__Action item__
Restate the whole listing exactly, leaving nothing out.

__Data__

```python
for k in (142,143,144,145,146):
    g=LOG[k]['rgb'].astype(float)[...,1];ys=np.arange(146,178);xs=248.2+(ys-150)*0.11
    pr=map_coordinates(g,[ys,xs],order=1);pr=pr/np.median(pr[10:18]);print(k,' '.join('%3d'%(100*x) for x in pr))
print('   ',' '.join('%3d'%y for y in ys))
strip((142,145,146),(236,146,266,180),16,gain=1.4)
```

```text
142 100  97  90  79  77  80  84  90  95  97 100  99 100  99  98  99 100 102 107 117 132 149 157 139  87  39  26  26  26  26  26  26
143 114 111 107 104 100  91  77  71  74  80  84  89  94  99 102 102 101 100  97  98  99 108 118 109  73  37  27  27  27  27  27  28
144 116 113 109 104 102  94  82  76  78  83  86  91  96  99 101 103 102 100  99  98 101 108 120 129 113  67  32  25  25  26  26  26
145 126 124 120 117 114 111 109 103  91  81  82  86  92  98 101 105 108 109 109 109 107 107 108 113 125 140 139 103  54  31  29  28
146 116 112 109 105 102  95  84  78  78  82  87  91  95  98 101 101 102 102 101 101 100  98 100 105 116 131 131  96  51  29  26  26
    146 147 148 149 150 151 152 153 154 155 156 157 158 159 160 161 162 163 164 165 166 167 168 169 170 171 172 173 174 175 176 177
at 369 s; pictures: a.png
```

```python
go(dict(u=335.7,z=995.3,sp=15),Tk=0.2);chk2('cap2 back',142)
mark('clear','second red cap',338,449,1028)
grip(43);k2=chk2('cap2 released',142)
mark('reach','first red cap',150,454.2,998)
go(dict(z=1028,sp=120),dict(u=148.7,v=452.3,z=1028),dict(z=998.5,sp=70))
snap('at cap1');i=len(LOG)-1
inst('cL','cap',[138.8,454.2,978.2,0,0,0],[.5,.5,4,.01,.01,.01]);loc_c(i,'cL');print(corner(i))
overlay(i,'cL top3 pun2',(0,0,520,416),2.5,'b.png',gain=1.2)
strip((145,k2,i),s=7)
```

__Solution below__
```python
for k in (142,143,144,145,146):
    g=LOG[k]['rgb'].astype(float)[...,1];ys=np.arange(146,178);xs=248.2+(ys-150)*0.11
    pr=map_coordinates(g,[ys,xs],order=1);pr=pr/np.median(pr[10:18]);print(k,' '.join('%3d'%(100*x) for x in pr))
print('   ',' '.join('%3d'%y for y in ys))
strip((142,145,146),(236,146,266,180),16,gain=1.4)
```

```text
142 100  97  90  79  77  80  84  90  95  97 100  99 100  99  98  99 100 102 107 117 132 149 157 139  87  39  26  26  26  26  26  26
143 114 111 107 104 100  91  77  71  74  80  84  89  94  99 102 102 101 100  97  98  99 108 118 109  73  37  27  27  27  27  27  28
144 116 113 109 104 102  94  82  76  78  83  86  91  96  99 101 103 102 100  99  98 101 108 120 129 113  67  32  25  25  26  26  26
145 126 124 120 117 114 111 109 103  91  81  82  86  92  98 101 105 108 109 109 109 107 107 108 113 125 140 139 103  54  31  29  28
146 116 112 109 105 102  95  84  78  78  82  87  91  95  98 101 101 102 102 101 101 100  98 100 105 116 131 131  96  51  29  26  26
    146 147 148 149 150 151 152 153 154 155 156 157 158 159 160 161 162 163 164 165 166 167 168 169 170 171 172 173 174 175 176 177
at 369 s; pictures: a.png
```

```python
go(dict(u=335.7,z=995.3,sp=15),Tk=0.2);chk2('cap2 back',142)
mark('clear','second red cap',338,449,1028)
grip(43);k2=chk2('cap2 released',142)
mark('reach','first red cap',150,454.2,998)
go(dict(z=1028,sp=120),dict(u=148.7,v=452.3,z=1028),dict(z=998.5,sp=70))
snap('at cap1');i=len(LOG)-1
inst('cL','cap',[138.8,454.2,978.2,0,0,0],[.5,.5,4,.01,.01,.01]);loc_c(i,'cL');print(corner(i))
overlay(i,'cL top3 pun2',(0,0,520,416),2.5,'b.png',gain=1.2)
strip((145,k2,i),s=7)
```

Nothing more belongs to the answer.